According to Agamben, the meaning of ethics is revealed to us only when we understand that ‘good is revealed to consist in nothing other than a grasping of evil’, and when evil is recognized by us as the forgetting of the ‘transcendence inherent in the very taking place of things.’Footnote 19 God or good, according to Agamben, is the taking-place of the entities—such as that being-worm of the worm, or the being-stone of the stone is now regarded to be divine. Good, therefore, means that ‘God is all in all’ and this appropriation or understanding of the Platonic doctrine of chora, according to Agamben, was also the doctrinal content of the Amalricians, who, similarly to Albigensians and Cathari and their perfecti, were regarded perfect or impeccable by themselves and thus believed that it is in them and in their inherent divinity that the new spiritual age has just been revealed to humanity. The transcendence, therefore, does not dwell as a supreme entity somewhere above all entities and things, but, rather inversely, ‘the pure transcendent is the taking-place of every thing.’Footnote 20

But who were the Amalricians? How was it possible for the early thirteenth century small but already influential Paris group of theologians to become so radically post-Christian in the midst of Latin Christianity? Master Amalric or Amalric of Bène (1150–1206/1207) was the founder of a medieval heretical sect that was known under the name of their founder—the Amalricians. Next to Master Amalric was a philosopher David of Dinant (ca. 1160–ca. 1217) who was among the most prolific members of the sect. David of Dinant, who outlived his close friends, was known for his pantheistic-materialistic Deus, hyle et mens una sola substantia sunt sentence, which was preserved by Albertus Magnus.Footnote 21 It was on 20 November 1210 that ten of the most important followers of Master Amalric were burnt at the stake in front of a large crowd of spectators in Paris. Other followers of the sect were imprisoned or forced to abandon their heretical teachings. Amalric himself died in 1206/1207 after being condemned shortly before. In 1210, Amalric was excommunicated posthumously and his bones were exhumed from their resting place and transferred to an unconsecrated ground for his second burial and by 1215 the sect was virtually annihilated. Importantly, among the Amalricians, there were many women and the sect gathered among its members people from the lower classes—such as various handworkers and peasants. With their orientation towards plebeian social classes, Amalricians therefore also had a clear political dimension and a social programme for an earthly kingdom of men and women of their time beyond Church and state hierarchies and class divisions.
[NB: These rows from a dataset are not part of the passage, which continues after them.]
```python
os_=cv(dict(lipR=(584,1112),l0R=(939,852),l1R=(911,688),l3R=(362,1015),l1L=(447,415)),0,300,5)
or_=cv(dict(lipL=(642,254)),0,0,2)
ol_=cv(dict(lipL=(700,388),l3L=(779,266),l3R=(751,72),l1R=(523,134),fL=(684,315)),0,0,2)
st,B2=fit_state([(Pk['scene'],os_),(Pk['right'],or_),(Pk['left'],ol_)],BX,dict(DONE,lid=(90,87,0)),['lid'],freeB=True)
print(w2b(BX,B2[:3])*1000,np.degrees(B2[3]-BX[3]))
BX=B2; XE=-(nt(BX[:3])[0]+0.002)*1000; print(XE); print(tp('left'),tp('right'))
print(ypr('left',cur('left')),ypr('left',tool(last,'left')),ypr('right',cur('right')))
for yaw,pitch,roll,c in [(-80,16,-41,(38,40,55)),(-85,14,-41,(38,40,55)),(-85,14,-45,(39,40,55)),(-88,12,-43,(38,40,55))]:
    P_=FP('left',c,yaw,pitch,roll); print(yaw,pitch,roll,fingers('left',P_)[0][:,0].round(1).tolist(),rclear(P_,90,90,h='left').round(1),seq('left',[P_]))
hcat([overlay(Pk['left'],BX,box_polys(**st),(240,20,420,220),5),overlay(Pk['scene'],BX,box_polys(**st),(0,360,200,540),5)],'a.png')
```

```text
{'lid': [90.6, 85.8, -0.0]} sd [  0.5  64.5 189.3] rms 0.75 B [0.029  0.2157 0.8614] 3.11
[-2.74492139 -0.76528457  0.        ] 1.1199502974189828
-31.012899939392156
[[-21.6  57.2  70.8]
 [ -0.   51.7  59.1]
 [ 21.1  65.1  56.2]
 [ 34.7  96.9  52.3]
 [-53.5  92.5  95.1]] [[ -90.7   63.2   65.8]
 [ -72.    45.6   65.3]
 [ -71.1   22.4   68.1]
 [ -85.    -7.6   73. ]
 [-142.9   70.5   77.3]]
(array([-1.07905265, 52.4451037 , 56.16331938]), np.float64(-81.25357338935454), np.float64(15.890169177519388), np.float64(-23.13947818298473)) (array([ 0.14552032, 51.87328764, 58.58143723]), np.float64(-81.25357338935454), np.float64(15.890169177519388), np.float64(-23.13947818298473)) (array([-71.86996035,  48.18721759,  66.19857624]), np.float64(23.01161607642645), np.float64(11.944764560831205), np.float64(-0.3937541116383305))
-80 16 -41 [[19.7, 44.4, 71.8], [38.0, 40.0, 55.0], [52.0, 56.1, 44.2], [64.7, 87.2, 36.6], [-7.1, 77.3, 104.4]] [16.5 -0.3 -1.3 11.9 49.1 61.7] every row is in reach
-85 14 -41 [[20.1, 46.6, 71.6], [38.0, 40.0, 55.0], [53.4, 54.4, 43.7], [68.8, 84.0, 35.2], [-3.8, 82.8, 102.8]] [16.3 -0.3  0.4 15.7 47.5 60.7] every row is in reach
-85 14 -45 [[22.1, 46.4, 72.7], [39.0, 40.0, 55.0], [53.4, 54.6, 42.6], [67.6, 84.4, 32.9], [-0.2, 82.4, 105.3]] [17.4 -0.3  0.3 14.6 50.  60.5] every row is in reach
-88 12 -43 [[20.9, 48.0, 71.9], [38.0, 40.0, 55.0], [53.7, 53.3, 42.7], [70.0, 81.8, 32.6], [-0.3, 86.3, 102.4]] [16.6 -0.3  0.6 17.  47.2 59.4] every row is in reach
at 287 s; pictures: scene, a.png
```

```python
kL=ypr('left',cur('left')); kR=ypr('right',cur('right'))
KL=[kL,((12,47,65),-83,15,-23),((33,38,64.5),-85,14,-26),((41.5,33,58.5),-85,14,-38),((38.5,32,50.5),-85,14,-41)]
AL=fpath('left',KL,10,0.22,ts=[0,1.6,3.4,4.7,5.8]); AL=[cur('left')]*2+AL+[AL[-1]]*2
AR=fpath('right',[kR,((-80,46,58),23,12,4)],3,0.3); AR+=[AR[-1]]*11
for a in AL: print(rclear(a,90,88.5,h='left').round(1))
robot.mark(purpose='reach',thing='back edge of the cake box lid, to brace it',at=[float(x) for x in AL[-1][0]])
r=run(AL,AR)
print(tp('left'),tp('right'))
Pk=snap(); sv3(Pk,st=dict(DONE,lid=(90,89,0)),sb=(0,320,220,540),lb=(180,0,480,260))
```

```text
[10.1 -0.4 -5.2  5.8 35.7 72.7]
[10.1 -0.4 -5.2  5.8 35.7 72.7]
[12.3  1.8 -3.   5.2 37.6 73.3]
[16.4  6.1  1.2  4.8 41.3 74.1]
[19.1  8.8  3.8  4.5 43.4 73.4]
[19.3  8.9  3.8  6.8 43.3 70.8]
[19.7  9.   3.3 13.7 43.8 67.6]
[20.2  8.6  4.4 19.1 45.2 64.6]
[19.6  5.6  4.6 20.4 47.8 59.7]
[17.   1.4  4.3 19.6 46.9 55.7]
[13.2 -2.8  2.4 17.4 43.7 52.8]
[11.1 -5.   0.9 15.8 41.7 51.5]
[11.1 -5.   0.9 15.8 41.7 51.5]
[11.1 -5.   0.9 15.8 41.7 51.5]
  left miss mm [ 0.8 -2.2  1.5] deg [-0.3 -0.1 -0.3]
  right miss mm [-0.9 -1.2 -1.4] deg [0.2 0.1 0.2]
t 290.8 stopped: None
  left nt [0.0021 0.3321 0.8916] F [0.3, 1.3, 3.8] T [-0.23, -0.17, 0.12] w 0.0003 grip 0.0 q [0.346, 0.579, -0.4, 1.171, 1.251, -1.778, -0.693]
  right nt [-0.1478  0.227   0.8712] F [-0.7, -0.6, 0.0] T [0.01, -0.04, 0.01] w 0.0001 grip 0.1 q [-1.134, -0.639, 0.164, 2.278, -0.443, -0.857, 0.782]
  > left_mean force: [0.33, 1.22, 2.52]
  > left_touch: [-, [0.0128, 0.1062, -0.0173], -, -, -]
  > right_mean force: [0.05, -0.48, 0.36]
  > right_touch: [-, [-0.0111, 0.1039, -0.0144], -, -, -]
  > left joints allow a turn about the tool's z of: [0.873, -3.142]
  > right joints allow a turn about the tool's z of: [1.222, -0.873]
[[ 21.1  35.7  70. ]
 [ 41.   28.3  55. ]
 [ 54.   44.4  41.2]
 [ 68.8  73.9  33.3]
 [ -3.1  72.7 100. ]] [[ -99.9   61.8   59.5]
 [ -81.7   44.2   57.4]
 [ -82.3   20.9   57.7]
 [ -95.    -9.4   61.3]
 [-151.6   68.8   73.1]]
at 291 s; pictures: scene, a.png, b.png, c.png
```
Any human being, according to the Amalricians, could become divine in itself in her or his lifetime.Footnote 22

At the time of Master Amalric’s teaching, the University of Paris was already famous for theological learning and was under the protection of King Phillip Augustus; the university was the very centre of theological studies of the Western Christian world. But at the same time the Church and political leaders were already firmly determined to get rid of heresies in the land—and the Crusades against Albigensians and Cathari had just begun in 1209 and 1210. At the university, Aristotle’s books (on natural philosophy) and Scotus Eriugena’s books (De Divisione Naturae) were already banned as dangerous. Furthermore, the sect of Amalricians, which already outgrew the narrow academic environment and became by then the evangelical movement with many important intellectuals as their followers (and already was present as a new teaching among the plebeian social classes), was recognized as extremely dangerous for the Church; thus, it was quickly decided by Church leaders for the sect to be stopped and annihilated.Footnote 23

Now, apart from his relation to Scotus Eriugena’s early teachings (which from their original idealistic form were now materialistically reshaped by Master Amalric), as a propounder of the teaching of the three stages, Master Amalric must have been in touch with the Joachite prophecy. Either in Rome or at the University of Paris, Amalric must have encountered these thoughts in order to reformulate and further develop them with his friends and followers into the doctrine of the three ages of history.Footnote 24 With these teachings, Amalricians fully rejected the Church hierarchy and instead prophesized about the worth and dignity of ordinary men and women of their time and therefore already incorporated sexual difference into their transformed religion.Footnote 25 But before we elaborate on their teachings, it is necessary to mention important Islamic influences as they were present in the left-wing Aristotelianism,Footnote 26 especially in Ibn Sina/Avicenna (980–1037) and Ibn Rushd/Averroës (1126–1198), which already contained materialistic and pantheistic/panpsychistic traits and could also quickly become widespread among the Christian schools of their time. In Avicenna’s vitalist materialism form does not precede matter anymore: matter is both primordial and co-eternal—with the form. Matter/nature is now a subject for the first time—and ‘contains within it a possibility of its own emergence.’Footnote 27 According to Averroës’s Destructio Destructionis, it is in Philosophia Orientalis, which is lost and only known from indirect sources, that Avicenna supports the claim that ‘[t]here must exist a spiritual force which is diffused in all the parts of the universe in the same way as there is a force in all the parts of a single animal which binds them together.’ This beautiful intuition of Avicenna rests on his presumption that knowledge (and within it, science) actually takes precedence over the faith. Averroës’s own philosophy was similarly rooted in his own take of the Aristotelian teachings on the ontological primacy of the uncreated and eternal matter, which also represented the traits of the emerging more progressive social classes and their interest in natural sciences of the Islamic twelfth century.Footnote 28 According to Herman Ley, it is precisely in this overturning or overcoming of Aristotle’s classical dýnamis-enérgeia scheme that later actually helped the West make the transition towards natural sciences in the Renaissance.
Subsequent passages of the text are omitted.